Celebrating Black History Month: Julius Kaggwa

Today we honor celebrated Ugandan activist Julius Kaggwa, executive director of the intersex support organization Support Initiative for People with Atypical Sex Development (SIPD), whose pioneering human rights work began in the late 1990’s. We commend him for his inspirational impact, courage, and dedication as a first wave intersex activist in Africa whose work continues as strongly as ever today!

In 2010, Kaggwa was honored as a joint winner of the Human Rights First–an independent American advocacy and action organization–Human Rights Award. As Human Rights First recognized, “Kaggwa has led the fight against a draconian anti-homosexuality bill in Uganda that aims to make engaging in any homosexual act a crime—in some cases punishable by death. Kaggwa also works to create a more tolerant environment for sexual minorities and their supporters in Uganda. Kaggwa has been harassed and threatened because of his work, but he continues to fight for human rights, playing an increasingly public role despite the danger he faces daily.”

As Kaggwa, who is widely published, shared in The Guardian in 2016: “I became an activist after helping a young intersex boy, who was due to appear on the radio to try to raise money to have his breasts surgically removed. He was the first person ever to look at me with eyes that said ‘you can help me.’ I was concerned for him because people have so many questions. …You’re taught growing up as an intersex person in Uganda that your body is no longer your property. It is to be abused, examined and tested against your will.”

As shared in numerous interviews over the years, Kaggwa was assigned female at birth and raised as a girl but knew from an early age that he is a man. “It was very difficult and on several occasions I actually felt suicidal because I didn’t think what I see now was possible… But sharing my story and my experiences with my own friends helped and then I started to get support from my own family and I think that was the major positive for me.
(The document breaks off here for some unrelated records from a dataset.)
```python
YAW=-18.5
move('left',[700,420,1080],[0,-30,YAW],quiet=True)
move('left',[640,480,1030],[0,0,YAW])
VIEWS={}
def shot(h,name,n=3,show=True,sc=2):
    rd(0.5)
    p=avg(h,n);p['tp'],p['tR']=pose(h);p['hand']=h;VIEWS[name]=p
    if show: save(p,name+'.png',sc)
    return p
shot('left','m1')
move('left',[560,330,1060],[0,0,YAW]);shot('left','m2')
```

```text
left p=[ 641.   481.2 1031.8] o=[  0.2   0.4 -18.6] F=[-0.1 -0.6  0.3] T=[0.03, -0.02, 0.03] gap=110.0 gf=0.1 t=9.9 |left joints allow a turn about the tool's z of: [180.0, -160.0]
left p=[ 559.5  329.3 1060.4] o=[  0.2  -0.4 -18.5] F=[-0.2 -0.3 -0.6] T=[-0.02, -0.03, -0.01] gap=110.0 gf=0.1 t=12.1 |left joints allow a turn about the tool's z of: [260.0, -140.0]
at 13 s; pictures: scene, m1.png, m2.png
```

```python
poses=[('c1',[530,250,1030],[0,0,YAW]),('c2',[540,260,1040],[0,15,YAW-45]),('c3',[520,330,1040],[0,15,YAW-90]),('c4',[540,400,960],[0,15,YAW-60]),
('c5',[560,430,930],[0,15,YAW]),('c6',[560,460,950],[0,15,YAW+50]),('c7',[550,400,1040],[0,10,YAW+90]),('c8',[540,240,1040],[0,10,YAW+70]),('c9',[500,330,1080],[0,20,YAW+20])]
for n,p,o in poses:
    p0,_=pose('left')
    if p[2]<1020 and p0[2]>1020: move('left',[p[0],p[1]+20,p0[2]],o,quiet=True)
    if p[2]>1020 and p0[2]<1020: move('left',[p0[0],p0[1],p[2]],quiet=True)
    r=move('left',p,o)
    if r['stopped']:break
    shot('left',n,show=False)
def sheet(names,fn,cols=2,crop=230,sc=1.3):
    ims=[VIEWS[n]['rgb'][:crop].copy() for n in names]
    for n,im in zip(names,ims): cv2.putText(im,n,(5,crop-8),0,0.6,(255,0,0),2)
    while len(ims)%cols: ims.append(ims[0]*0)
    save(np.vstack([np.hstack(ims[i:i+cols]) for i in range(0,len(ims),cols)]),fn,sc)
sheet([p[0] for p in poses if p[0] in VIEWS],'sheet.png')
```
My family was very supportive right from my childhood when they were hiding me and trying to figure out how to handle this intersex issue. I’ve always been very supported.”

In 1996, Julius’s journey to self-determination made the news when he married a woman and the headline of Uganda’s The New Vision read, “Old Gayaza girl weds fellow woman.” In 1997, he published the story of his gender identity experience as an intersex person in his groundbreaking book, From Juliet to Julius: In Search of My True Gender Identity (Fountain Publishers). His story was also explored in the short video, She Is My Son, below.

We recognize that life as an openly intersex person in Africa has been and continues to be increasingly difficult. His recounting of the experience brings to light the ways in which discrimination against intersex people often overlaps with that of LGBTQ people. “I have suffered harassment throughout my life, including from my in-laws from my first marriage. They became very abusive, both verbally and physically. At one point my sister’s husband tried to rape me – it’s curious type of “cure” also inflicted on lesbians to “correct them”.

Kaggwa was among the very first to call attention to the infanticide of intersex babies by midwives and other birth care attendants in Africa, and in 2011, his work for LGBTI Ugandans was recognized as a joint winner of the U.S. State Department’s Human Rights Defenders Award. According to Kaggwa, Uganda’s “Kill the Gays” bill (as LGBTQ activists called it), introduced in October 2009, made all sexual minorities more vulnerable to violence and discrimination. He can be seen speaking about the role American religious groups played in promoting the bill, and his work fighting it, in the excellent short video below.

Kaggwa has also been a member of the international intersex movement since its inception as a former board member of the first international intersex advocacy organization, the Organisation Intersex International (OII, founded in 2004), and more recently as a frequent participant of the International Intersex Forums, which began in 2011.

By bravely sharing his story at a time when it was very uncommon and dangerous to do so, and advocating for recognition and equality for intersex and gender variant people, Kaggwa has helped countless generations of LGBTQI Africans–and he continues to despite increasing difficulty. As he explained in The Guardian in 2016 in the piece, “I’m an intersex Ugandan – life has never felt more dangerous,” due to their repressive government, “Times have never been harder for LGBTI activists in Uganda. …people from our community around the country have been telling us it’s increasingly hard to find a safe space to seek medical or psychological support.”

Today, as he has for decades, Kaggwa continues educating the public at large while also working to support intersex people and their families on the ground, in Uganda, with SIPD. Last year, the Open Society Foundation even made this amazing animated video, narrated by Kaggwa himself, about his amazing journey as a person and activist.

We commend Kaggwa for his immense courage in paving the way for visibility and equality for intersex–and indeed all LGBTQI people–in Africa, and for his amazing perseverance in the fight for equality!